Founded in 1991, NYC-EJA is a non-profit citywide membership network linking grassroots organizations from low-income neighborhoods and communities of color in their fight for environmental and climate justice.
For decades, NYC-EJA has led efforts for comprehensive policy reforms to address the disproportionate burden of New York’s solid waste system on a handful of environmental justice communities. The impacts of the solid waste system are greatest in a few low-income and communities of color where truck-dependent transfer stations are clustered, causing higher proportions of health consequences such as asthma, heart disease, and various cancers, in addition to a variety of physical safety hazards (accidents, damage, intimidation, etc.).
We are here today to advocate alongside other members of the Transform Don’t Trash coalition to express support and concerns regarding the proposed safety rules. One primary theme of our testimony is that public safety relating to commercial waste is inclusive of more than just vehicle design and driving practices, even while these are critical pieces of the picture.
We are pleased to see many current emphases within the proposed rules, including the requirement of telematics/ GPS system on trucks, and particularly their use in monitoring vehicle miles travelled.
Today we urge that the safety rules for truck design requirements do not preclude, and in fact build in room for the transition to different types of electric vehicles for waste transport. Additionally, we urge that the specific concerns of small-scale microhaulers can be addressed as they relate to the use of different types of zero- and low- emissions vehicles.
Critically, the rules pertaining to vehicle inspections should add engines among components regularly monitored, to ensure that there is not an excess in particulate matter (PM) 2.5 emissions during this time when waste vehicles are still powered by polluting fossil fuels.
In addition to prevention of road blocking, we hope to see that the truck engines are not idling for extended periods of time. We also hope to see carters financially accountable for road and other damage, particularly in overburdened neighborhoods.

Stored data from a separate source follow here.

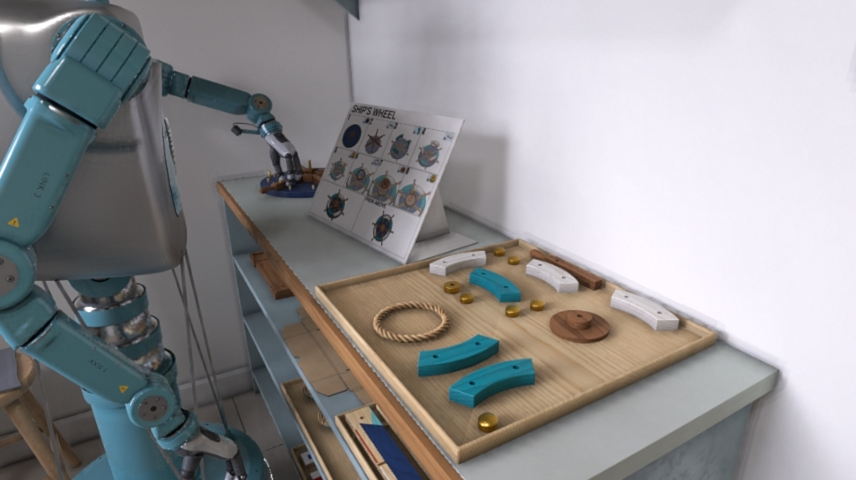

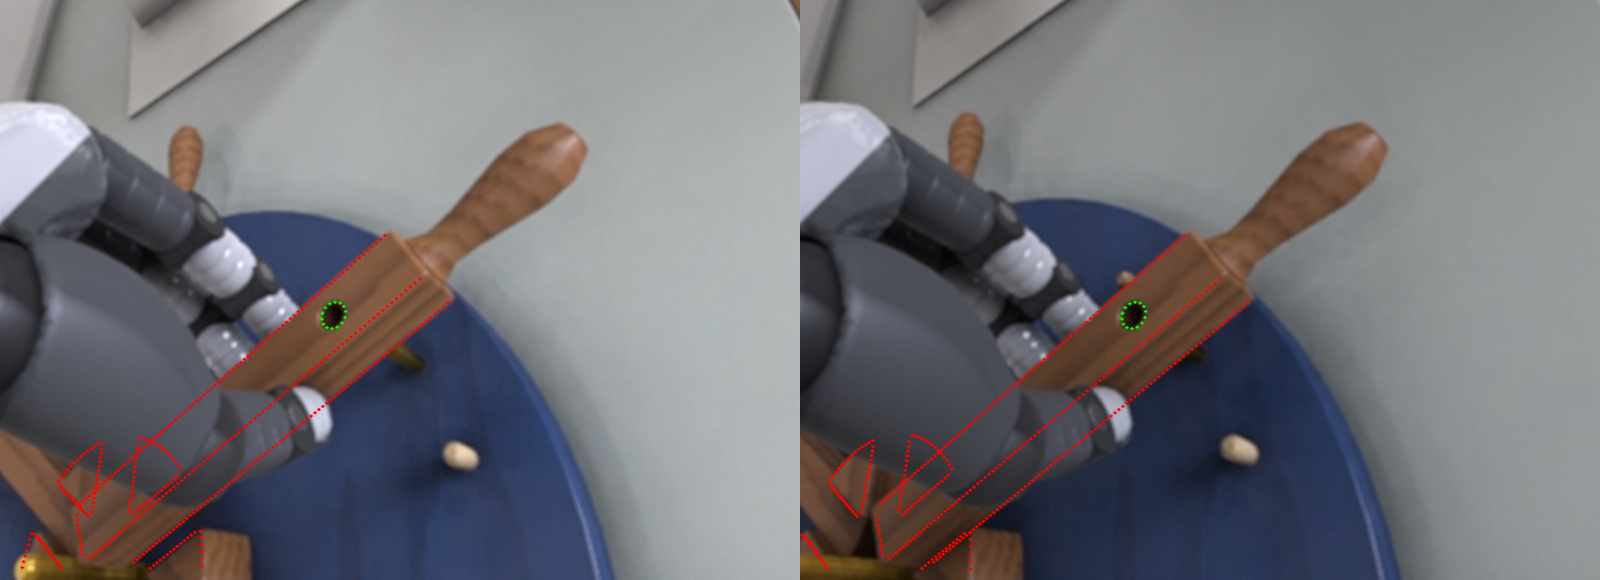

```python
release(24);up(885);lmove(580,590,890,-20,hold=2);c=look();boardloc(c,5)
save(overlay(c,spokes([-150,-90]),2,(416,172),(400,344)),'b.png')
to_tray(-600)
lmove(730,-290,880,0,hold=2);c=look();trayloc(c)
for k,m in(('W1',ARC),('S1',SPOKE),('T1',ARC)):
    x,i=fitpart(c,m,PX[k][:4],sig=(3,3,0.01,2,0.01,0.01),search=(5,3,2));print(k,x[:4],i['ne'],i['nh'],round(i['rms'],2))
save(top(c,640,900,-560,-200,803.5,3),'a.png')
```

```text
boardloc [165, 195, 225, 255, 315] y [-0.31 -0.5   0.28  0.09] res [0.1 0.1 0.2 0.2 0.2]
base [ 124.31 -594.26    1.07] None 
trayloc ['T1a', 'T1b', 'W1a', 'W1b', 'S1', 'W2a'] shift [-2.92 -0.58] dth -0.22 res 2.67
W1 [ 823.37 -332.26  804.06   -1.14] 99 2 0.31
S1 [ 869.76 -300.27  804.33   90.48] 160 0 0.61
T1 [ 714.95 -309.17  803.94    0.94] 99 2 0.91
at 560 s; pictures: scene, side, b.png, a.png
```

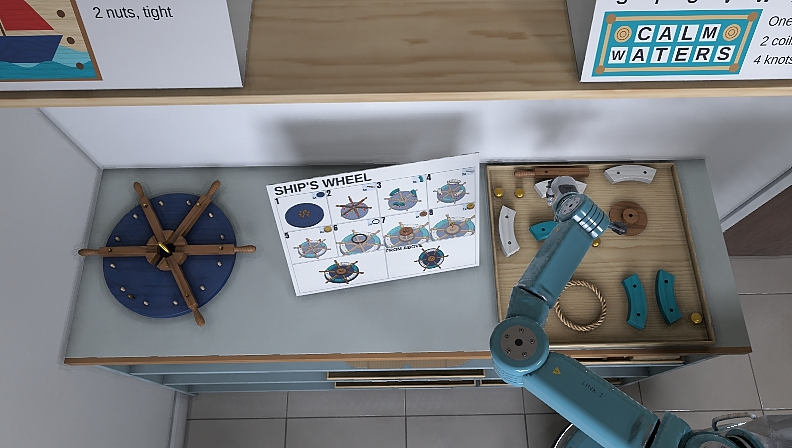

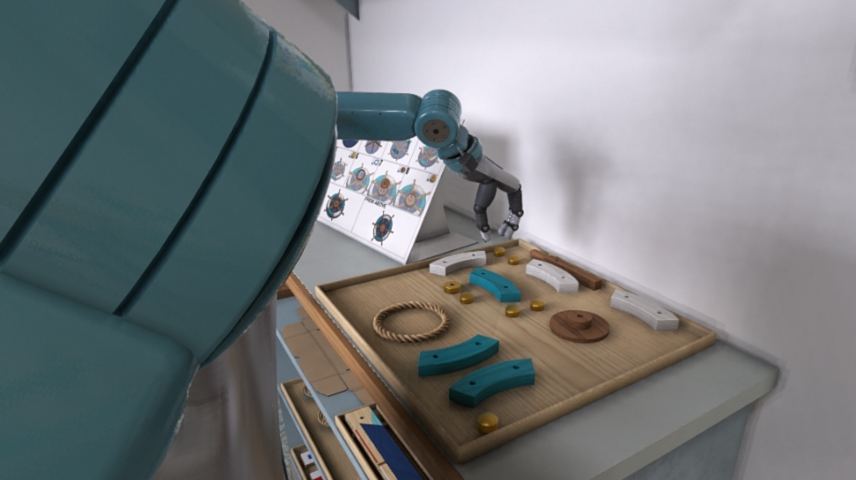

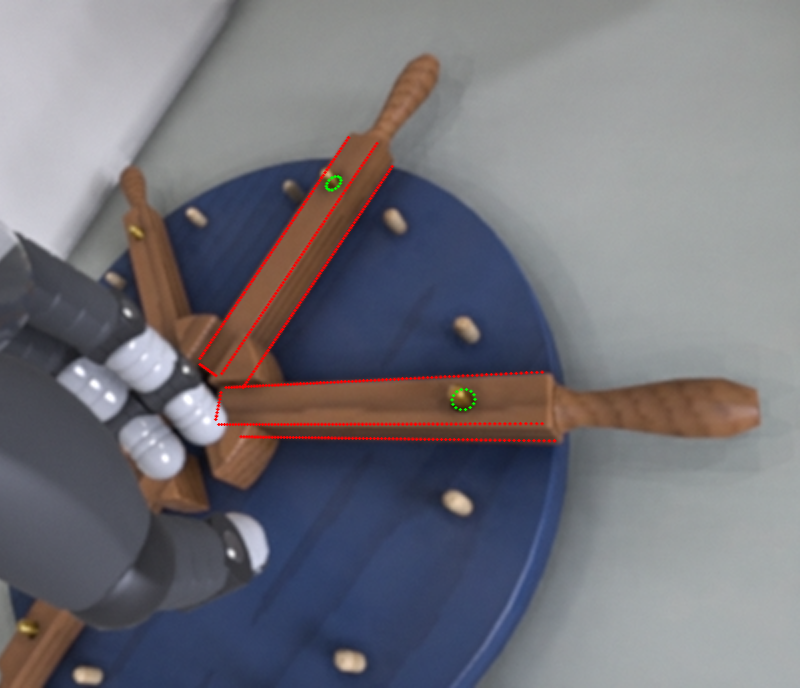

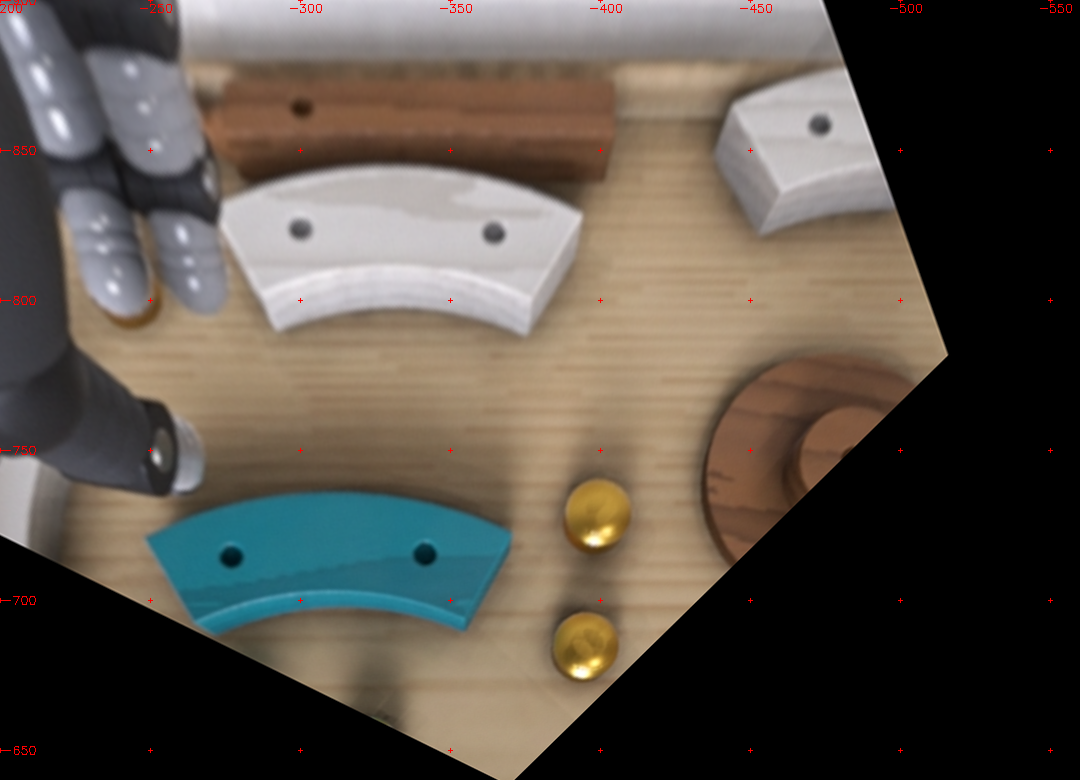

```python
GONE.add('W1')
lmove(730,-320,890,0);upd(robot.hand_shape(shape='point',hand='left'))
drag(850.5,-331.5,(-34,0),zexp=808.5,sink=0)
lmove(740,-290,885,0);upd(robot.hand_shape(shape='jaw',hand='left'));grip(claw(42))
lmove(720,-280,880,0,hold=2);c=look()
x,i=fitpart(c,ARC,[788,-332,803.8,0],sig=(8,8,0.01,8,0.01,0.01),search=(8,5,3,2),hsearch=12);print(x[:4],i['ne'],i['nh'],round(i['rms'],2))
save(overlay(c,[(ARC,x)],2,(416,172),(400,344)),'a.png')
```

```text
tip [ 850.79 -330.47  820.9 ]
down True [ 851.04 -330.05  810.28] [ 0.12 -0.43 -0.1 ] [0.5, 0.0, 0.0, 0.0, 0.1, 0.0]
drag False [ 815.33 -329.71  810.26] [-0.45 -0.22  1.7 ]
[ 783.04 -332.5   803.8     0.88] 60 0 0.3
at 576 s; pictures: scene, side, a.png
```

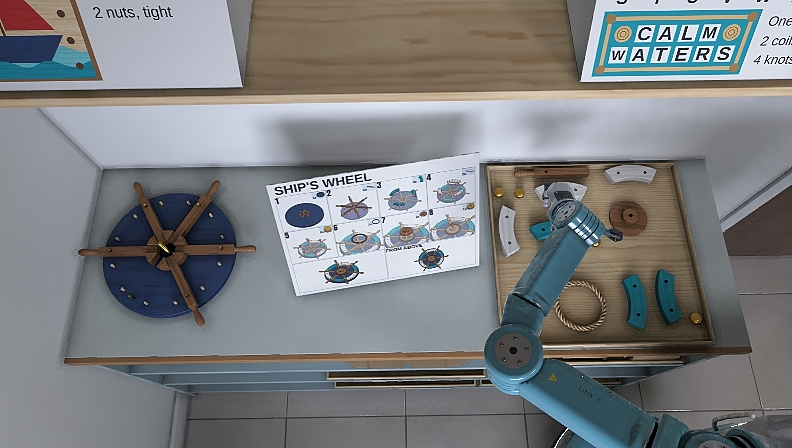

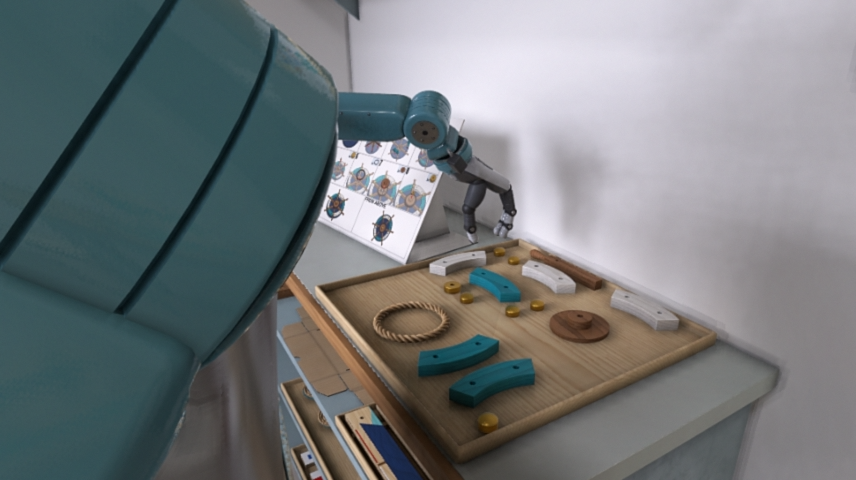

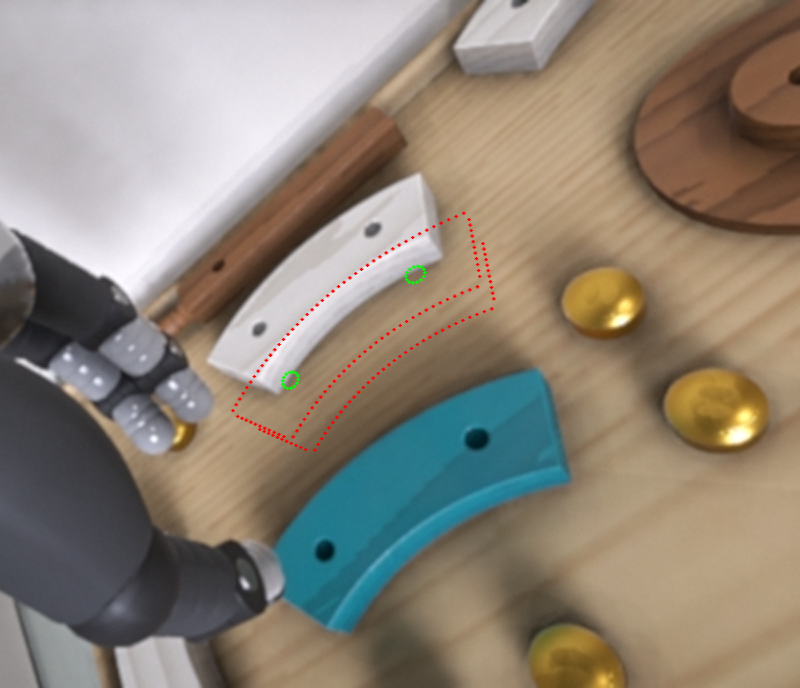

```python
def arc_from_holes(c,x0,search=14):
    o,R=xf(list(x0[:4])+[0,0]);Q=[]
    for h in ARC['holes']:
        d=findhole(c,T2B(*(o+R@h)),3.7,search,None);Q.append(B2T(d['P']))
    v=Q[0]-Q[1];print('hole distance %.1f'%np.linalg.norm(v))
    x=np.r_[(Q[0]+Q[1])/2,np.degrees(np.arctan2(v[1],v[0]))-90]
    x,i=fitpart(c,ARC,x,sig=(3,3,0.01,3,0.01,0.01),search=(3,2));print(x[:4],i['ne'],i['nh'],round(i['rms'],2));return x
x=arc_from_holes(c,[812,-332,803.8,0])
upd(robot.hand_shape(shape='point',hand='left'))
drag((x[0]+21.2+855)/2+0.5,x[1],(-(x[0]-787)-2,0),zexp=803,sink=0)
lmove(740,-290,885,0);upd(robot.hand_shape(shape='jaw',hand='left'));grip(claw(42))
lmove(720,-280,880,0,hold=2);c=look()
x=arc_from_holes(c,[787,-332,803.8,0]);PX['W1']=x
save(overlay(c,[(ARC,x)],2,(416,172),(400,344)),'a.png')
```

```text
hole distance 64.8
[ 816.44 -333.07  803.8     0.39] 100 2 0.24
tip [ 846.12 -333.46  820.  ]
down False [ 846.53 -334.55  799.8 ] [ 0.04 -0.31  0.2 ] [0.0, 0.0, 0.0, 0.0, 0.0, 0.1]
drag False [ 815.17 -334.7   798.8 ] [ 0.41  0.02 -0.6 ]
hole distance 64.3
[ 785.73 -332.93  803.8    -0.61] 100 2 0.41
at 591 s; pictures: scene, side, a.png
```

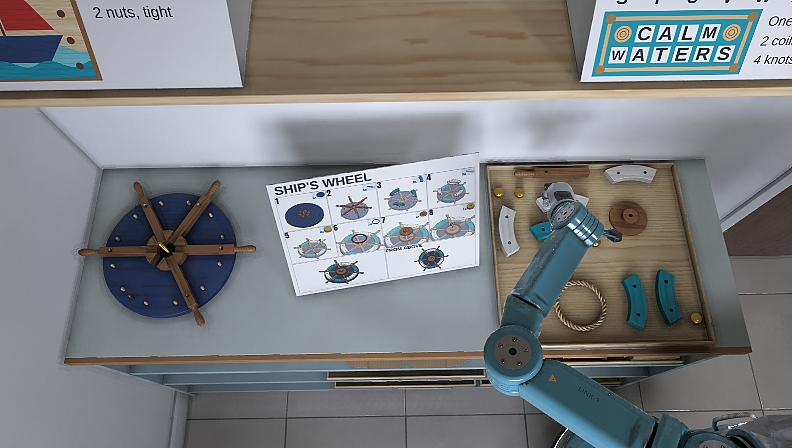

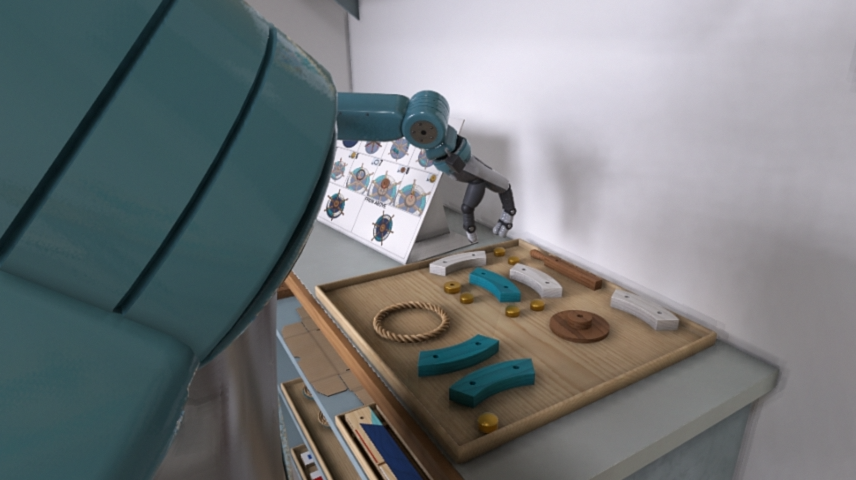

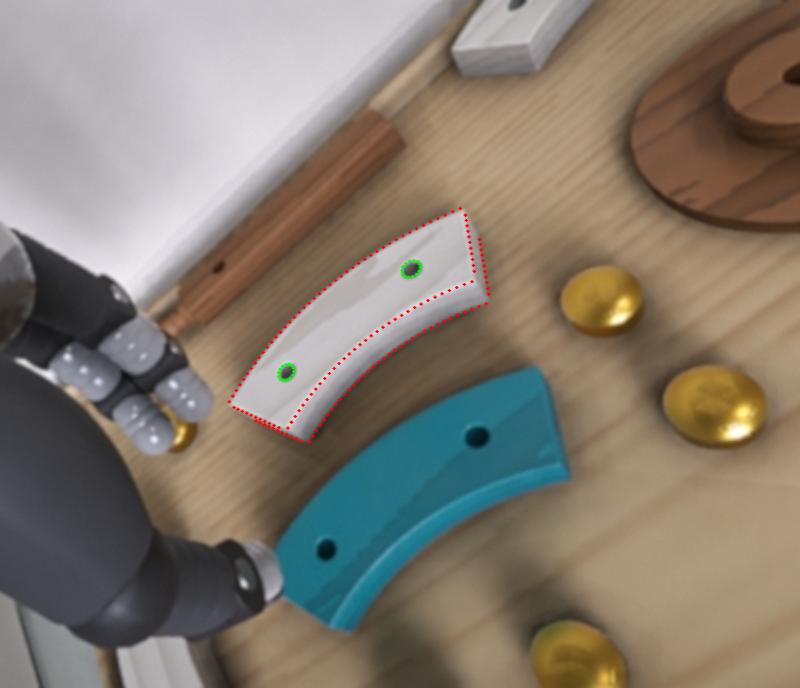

We hope to hear about facility compliance later, and today remark that it is an important part of considering safety. We particularly want to see facilities that have not been in compliance with laws relating to public health and safety either 1) not contracted with in the Commercial Waste Zones (CWZ) system or 2) brought up to code without any further delay. These compliance issues include things like building codes, odors, and leachate.
And last, safety includes relationships and the ability to be transparent. In Southeast Queens for example, there have been reports of intimidation of members of the public by carting/transfer station companies, which breeds a system where hazards and concerns can not be safely reported without fear of retaliation.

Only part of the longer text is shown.